Koalisi tersebut dipimpin Kolombia dan mencakup Inggris, Jerman, Denmark, Kenya, serta sejumlah negara kepulauan Pasifik. Mereka menargetkan kelanjutan komitmen COP28 di Dubai, ketika negara-negara untuk pertama kalinya sepakat “bertransisi menjauh” dari bahan bakar fosil.
Yang mencolok, Amerika Serikat tidak termasuk dalam koalisi. Presiden Donald Trump memutuskan tidak mengirim delegasi federal ke COP30, sehingga AS absen dari KTT iklim tahunan untuk pertama kalinya.
Gubernur California Gavin Newsom hadir secara independen dan menyebut dirinya “datang dengan kerendahan hati, datang dari Amerika Serikat,” seraya menilai pemerintahan Trump “telah meninggalkan segala bentuk kewajiban dan tanggung jawab.”
Tekanan lobi dan kehadiran masyarakat adat
Dorongan ini berlangsung di tengah kepentingan yang saling berhadapan di arena perundingan. Lebih dari 1.600 pelobi bahan bakar fosil tercatat mendapat akses ke COP30, menurut analisis yang dirilis kelompok Kick Big Polluters Out dan laporan Euronews serta Business & Human Rights Resource Centre.
Jumlah tersebut setara satu dari setiap 25 peserta, naik sekitar 12 persen dibanding tahun lalu dan melampaui seluruh delegasi negara mana pun kecuali Brasil sebagai tuan rumah.
“Ini adalah pengambilalihan korporat, bukan tata kelola iklim,” kata Lien Vandamme, juru kampanye senior di Center for International Environmental Law, dalam pernyataannya. Para pelobi itu mewakili asosiasi industri besar serta perusahaan minyak seperti ExxonMobil, BP, dan TotalEnergies.
Di sisi lain, COP30 mencatat kehadiran masyarakat Adat terbesar sepanjang sejarah konferensi. Perkiraan Earth Day, BBC, dan UN News menyebut sekitar 3.000 masyarakat Adat hadir, dengan 1.000 di antaranya terlibat dalam negosiasi resmi.
Ribuan pemimpin Adat lainnya menempuh perjalanan 25 hari menggunakan perahu melalui Sungai Amazon untuk mendirikan kamp di luar lokasi pertemuan. Pada Jumat lalu, sekelompok peserta aksi memblokir pintu masuk utama area negosiasi selama satu jam sebagai bentuk tuntutan penghentian aktivitas ekstraktif di wilayah mereka.
Tantangan di tengah lonjakan produksi fosil
Mantan Menteri Lingkungan Hidup Kolombia Susana Muhamad, yang kini menjadi penasihat Inisiatif Perjanjian Non-Proliferasi Bahan Bakar Fosil, menilai target penurunan emisi mendesak untuk dikejar.

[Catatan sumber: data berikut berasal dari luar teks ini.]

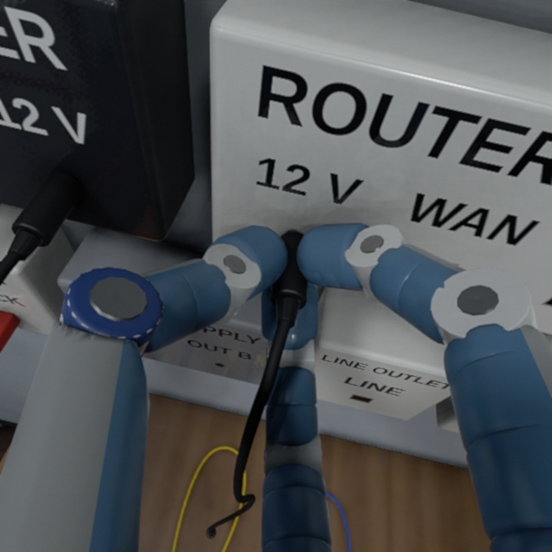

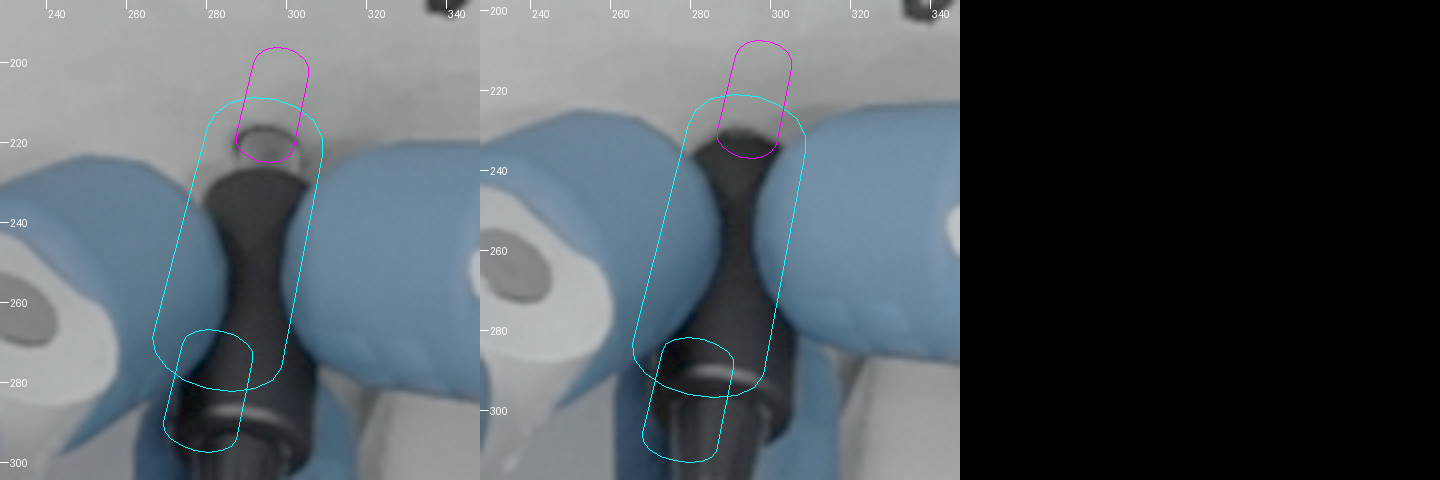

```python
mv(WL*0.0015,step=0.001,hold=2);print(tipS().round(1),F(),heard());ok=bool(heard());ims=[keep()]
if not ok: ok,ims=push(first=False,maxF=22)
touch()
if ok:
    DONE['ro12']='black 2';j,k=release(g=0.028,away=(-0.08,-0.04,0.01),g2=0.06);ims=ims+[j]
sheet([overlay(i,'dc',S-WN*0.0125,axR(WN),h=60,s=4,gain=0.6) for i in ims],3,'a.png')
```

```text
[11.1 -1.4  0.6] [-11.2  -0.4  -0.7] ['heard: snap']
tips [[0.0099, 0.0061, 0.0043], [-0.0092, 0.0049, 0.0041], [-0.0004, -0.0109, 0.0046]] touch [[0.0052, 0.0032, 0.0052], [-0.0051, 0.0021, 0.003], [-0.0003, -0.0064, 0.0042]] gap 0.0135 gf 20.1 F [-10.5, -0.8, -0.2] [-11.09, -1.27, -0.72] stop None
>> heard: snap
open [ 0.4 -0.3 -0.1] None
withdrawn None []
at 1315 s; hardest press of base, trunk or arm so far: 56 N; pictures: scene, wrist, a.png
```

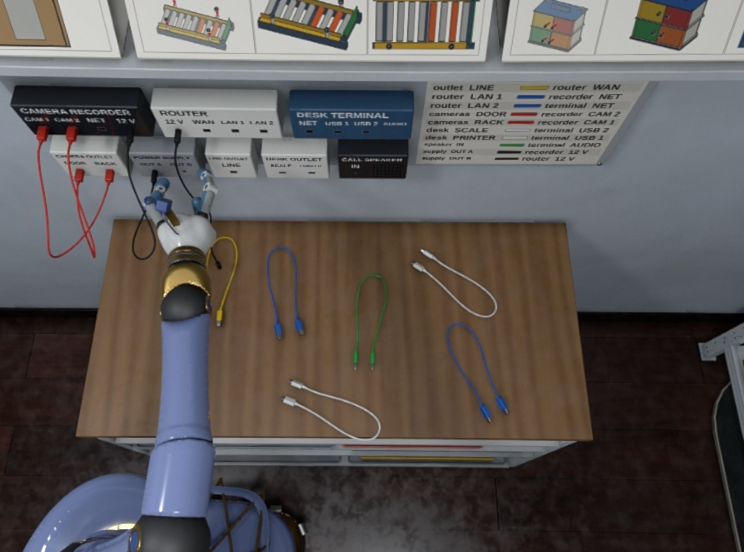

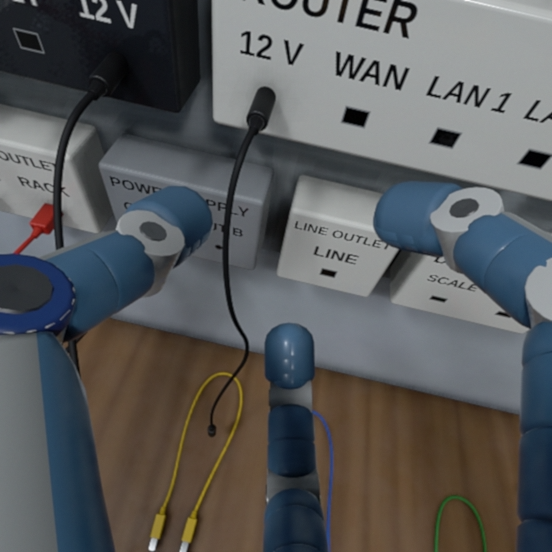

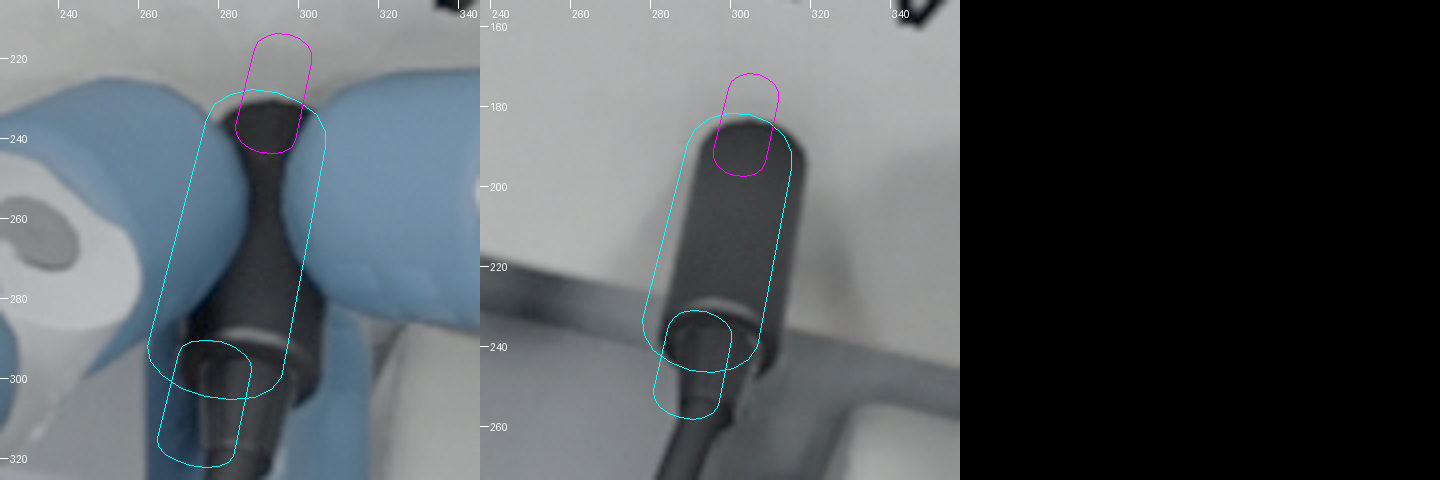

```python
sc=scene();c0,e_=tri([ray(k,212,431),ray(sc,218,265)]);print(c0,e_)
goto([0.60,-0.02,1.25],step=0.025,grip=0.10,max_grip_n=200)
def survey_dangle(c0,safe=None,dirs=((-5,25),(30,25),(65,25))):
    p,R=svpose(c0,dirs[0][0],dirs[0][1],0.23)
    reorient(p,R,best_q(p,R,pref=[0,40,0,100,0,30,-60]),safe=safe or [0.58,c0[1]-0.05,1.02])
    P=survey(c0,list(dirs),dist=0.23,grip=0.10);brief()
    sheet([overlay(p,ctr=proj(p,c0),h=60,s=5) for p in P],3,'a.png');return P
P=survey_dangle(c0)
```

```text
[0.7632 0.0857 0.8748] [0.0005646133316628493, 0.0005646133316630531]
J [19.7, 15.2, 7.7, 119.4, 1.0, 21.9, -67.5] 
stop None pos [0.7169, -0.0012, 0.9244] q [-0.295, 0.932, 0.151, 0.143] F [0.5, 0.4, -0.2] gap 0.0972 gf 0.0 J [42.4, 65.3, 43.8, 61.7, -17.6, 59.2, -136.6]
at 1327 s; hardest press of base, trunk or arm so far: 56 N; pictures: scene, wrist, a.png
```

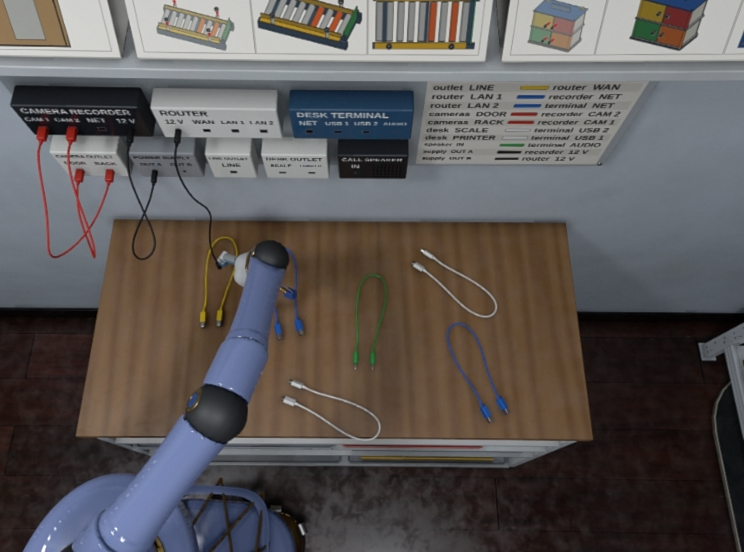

“Kita perlu memangkas emisi sebesar 42 persen dibanding 2019 pada 2030, tetapi kenyataannya kita berada dalam lintasan yang justru meningkat 16 persen,” ujarnya dalam wawancara dengan Democracy Now! pada Selasa.
Ia menambahkan, proyeksi global menunjukkan negara-negara masih berencana memperluas produksi bahan bakar fosil sekitar 120 persen di atas batas yang diperlukan untuk menahan pemanasan pada 1,5°C.
Koalisi 82 negara itu mengusulkan peta jalan yang tidak bersifat seragam bagi seluruh negara, melainkan menyesuaikan kondisi nasional, tingkat ketergantungan energi, serta kebutuhan pembangunan.
“Ini bukan pemaksaan. Setiap negara memiliki transisi yang perlu dijalani,” kata Rachel Kyte, utusan iklim Inggris, seperti dikutip Reccessary.
Brasil turut mendukung dorongan tersebut. Menteri Lingkungan Hidup Brasil Marina Silva menyebut usulan peta jalan sebagai “jawaban etis” terhadap krisis iklim.
Namun, Brasil sendiri menghadapi sorotan karena beberapa minggu sebelum menjadi tuan rumah COP30 pemerintahnya menyetujui lisensi eksplorasi minyak di Delta Amazon. Pada Selasa, Petrobras juga mengumumkan penemuan cadangan baru.